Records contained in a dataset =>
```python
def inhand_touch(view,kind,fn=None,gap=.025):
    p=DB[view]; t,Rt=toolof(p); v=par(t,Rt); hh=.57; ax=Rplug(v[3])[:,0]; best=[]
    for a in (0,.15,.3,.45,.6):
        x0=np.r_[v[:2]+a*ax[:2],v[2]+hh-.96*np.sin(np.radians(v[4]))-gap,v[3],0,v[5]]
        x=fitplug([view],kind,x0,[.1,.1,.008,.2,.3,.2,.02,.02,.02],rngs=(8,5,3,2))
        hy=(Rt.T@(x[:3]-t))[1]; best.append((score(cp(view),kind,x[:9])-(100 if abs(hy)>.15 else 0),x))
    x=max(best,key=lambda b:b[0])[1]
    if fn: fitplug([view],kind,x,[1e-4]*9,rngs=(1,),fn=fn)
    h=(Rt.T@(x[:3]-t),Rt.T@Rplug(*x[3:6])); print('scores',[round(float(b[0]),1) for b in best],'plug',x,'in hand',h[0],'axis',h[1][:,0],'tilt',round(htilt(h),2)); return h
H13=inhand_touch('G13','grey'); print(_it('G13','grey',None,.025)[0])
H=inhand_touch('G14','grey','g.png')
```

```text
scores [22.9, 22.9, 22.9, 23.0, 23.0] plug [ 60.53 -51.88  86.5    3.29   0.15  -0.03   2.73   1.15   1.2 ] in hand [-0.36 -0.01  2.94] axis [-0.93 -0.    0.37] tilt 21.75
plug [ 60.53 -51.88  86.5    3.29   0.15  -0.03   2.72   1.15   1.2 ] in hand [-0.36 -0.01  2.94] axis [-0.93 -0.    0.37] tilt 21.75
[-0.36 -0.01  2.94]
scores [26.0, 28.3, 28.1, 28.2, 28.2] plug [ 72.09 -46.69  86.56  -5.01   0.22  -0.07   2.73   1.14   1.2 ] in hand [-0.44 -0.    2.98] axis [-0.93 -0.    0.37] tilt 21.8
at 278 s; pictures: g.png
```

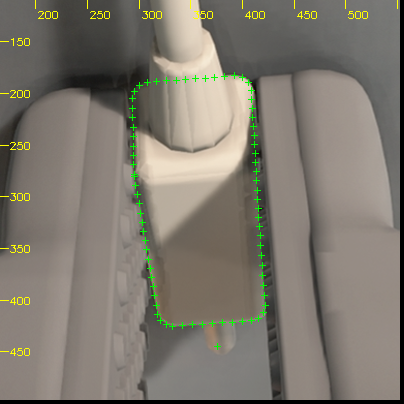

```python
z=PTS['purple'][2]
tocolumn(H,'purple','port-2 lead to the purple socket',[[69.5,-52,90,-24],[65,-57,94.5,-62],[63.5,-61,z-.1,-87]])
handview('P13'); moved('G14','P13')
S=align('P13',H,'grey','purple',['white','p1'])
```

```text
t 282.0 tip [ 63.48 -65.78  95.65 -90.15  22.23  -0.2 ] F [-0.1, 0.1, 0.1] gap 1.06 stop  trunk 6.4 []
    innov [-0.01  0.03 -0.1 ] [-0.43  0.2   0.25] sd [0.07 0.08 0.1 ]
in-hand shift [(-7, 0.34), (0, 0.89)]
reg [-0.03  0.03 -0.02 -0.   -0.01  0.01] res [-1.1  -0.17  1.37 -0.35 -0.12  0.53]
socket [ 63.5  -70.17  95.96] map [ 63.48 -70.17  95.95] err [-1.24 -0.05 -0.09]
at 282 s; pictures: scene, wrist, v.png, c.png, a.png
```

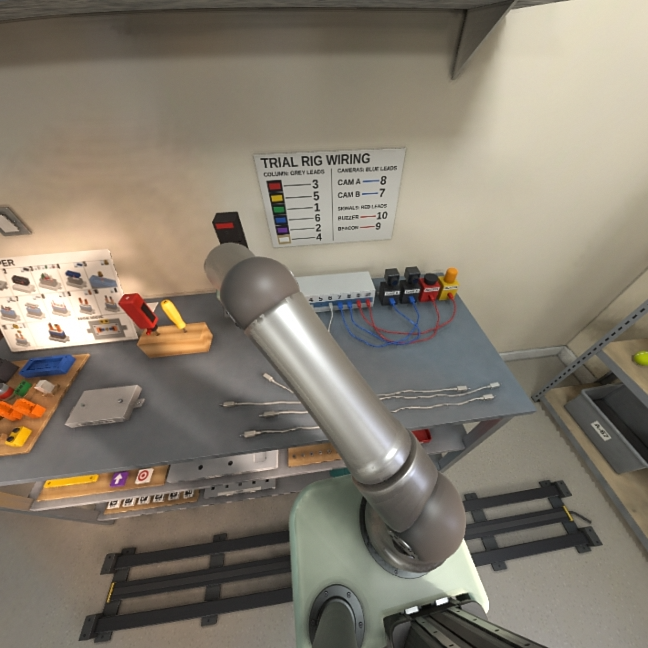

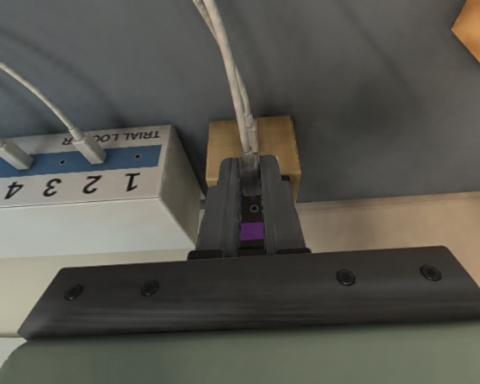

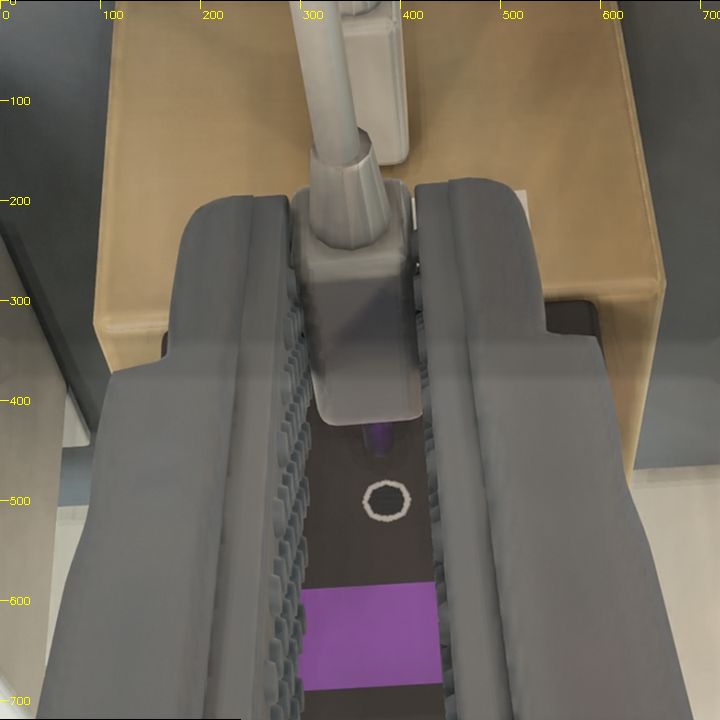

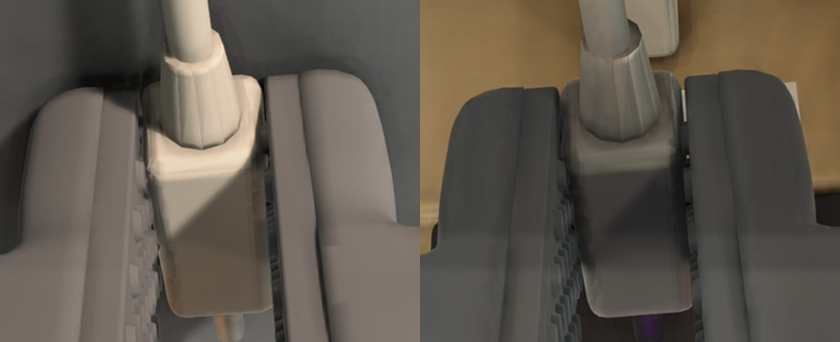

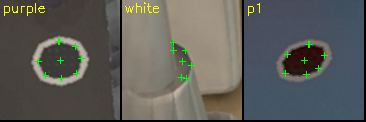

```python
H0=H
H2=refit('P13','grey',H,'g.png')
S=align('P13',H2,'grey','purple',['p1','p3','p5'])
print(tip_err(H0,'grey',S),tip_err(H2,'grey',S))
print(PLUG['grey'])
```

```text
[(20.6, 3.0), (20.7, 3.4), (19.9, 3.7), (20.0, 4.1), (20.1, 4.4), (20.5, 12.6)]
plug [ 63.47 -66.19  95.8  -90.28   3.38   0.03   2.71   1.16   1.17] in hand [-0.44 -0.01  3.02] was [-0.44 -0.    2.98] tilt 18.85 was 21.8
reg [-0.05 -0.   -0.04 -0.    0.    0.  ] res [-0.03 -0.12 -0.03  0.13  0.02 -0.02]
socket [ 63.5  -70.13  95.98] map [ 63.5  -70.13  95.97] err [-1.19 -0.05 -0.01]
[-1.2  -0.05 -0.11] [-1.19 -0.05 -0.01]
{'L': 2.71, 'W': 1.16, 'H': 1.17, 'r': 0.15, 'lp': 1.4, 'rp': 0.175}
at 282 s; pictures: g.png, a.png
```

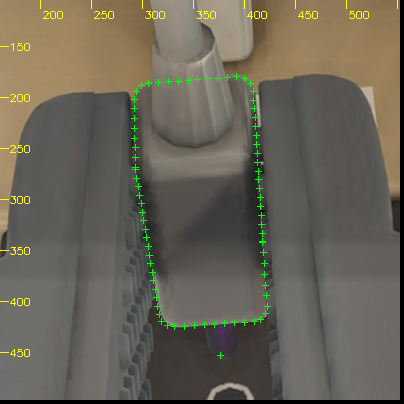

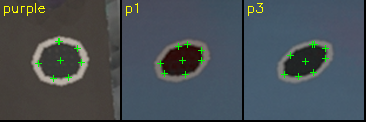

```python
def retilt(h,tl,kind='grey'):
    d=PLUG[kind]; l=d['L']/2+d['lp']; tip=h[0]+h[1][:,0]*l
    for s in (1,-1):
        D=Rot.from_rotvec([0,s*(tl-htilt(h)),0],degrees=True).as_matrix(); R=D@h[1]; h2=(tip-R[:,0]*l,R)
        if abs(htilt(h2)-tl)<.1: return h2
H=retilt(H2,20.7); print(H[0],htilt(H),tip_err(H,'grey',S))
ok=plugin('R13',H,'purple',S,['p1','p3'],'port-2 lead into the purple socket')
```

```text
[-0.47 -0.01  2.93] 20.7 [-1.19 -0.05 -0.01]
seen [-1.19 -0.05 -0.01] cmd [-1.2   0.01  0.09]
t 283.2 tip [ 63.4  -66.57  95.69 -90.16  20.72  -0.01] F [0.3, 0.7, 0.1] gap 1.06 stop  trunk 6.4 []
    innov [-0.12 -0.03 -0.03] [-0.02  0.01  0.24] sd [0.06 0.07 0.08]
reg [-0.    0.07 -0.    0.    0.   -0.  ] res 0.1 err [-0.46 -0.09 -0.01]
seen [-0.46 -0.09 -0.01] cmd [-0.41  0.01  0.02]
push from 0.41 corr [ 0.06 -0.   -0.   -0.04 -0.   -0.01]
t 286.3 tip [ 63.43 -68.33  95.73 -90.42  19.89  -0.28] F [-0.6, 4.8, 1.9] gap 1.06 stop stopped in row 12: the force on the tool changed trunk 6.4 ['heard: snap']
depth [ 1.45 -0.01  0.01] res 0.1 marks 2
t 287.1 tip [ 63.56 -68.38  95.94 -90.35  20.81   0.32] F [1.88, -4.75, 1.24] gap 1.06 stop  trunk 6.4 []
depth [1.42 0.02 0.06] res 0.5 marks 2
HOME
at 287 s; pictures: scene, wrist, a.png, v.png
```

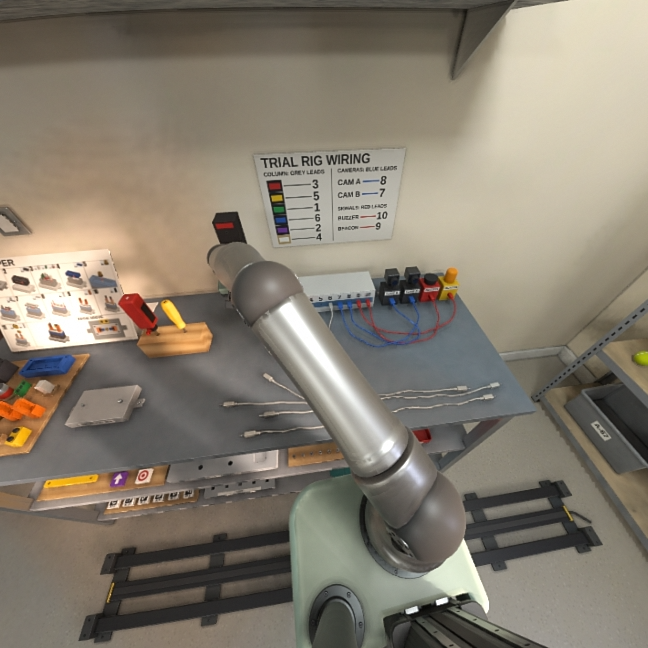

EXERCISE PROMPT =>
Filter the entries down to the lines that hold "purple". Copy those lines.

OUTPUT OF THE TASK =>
z=PTS['purple'][2]
tocolumn(H,'purple','port-2 lead to the purple socket',[[69.5,-52,90,-24],[65,-57,94.5,-62],[63.5,-61,z-.1,-87]])
S=align('P13',H,'grey','purple',['white','p1'])
S=align('P13',H2,'grey','purple',['p1','p3','p5'])
ok=plugin('R13',H,'purple',S,['p1','p3'],'port-2 lead into the purple socket')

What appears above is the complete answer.